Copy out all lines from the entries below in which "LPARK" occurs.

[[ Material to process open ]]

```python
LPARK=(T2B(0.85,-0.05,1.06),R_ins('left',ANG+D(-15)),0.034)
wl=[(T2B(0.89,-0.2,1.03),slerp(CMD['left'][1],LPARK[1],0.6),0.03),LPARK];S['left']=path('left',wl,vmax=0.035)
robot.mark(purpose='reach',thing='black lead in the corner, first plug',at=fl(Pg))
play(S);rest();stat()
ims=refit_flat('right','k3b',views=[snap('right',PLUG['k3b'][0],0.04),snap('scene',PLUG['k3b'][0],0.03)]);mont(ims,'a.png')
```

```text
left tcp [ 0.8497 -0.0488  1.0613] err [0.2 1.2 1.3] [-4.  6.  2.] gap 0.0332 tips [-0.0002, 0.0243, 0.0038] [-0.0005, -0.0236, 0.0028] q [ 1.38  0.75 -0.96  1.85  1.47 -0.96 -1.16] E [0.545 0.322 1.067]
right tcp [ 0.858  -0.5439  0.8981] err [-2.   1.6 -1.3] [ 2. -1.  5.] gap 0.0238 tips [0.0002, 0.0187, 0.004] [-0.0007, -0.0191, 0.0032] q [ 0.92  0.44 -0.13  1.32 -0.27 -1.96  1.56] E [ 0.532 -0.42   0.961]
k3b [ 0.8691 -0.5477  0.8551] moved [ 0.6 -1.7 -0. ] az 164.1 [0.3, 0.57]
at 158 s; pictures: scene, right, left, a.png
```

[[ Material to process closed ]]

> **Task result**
LPARK=(T2B(0.85,-0.05,1.06),R_ins('left',ANG+D(-15)),0.034)
wl=[(T2B(0.89,-0.2,1.03),slerp(CMD['left'][1],LPARK[1],0.6),0.03),LPARK];S['left']=path('left',wl,vmax=0.035)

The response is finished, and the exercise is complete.